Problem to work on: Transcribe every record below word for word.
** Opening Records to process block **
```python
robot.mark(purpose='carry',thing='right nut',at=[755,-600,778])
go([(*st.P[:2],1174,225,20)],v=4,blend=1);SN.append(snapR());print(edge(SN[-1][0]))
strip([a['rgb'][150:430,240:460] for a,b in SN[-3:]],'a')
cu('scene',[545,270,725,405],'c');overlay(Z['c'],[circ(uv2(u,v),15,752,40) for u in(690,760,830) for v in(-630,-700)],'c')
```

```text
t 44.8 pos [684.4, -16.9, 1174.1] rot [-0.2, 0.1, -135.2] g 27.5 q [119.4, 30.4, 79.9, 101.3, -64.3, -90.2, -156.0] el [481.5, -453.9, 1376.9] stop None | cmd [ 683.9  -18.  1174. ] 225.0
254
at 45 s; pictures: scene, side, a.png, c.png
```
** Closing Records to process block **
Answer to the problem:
```python
robot.mark(purpose='carry',thing='right nut',at=[755,-600,778])
go([(*st.P[:2],1174,225,20)],v=4,blend=1);SN.append(snapR());print(edge(SN[-1][0]))
strip([a['rgb'][150:430,240:460] for a,b in SN[-3:]],'a')
cu('scene',[545,270,725,405],'c');overlay(Z['c'],[circ(uv2(u,v),15,752,40) for u in(690,760,830) for v in(-630,-700)],'c')
```

```text
t 44.8 pos [684.4, -16.9, 1174.1] rot [-0.2, 0.1, -135.2] g 27.5 q [119.4, 30.4, 79.9, 101.3, -64.3, -90.2, -156.0] el [481.5, -453.9, 1376.9] stop None | cmd [ 683.9  -18.  1174. ] 225.0
254
at 45 s; pictures: scene, side, a.png, c.png
```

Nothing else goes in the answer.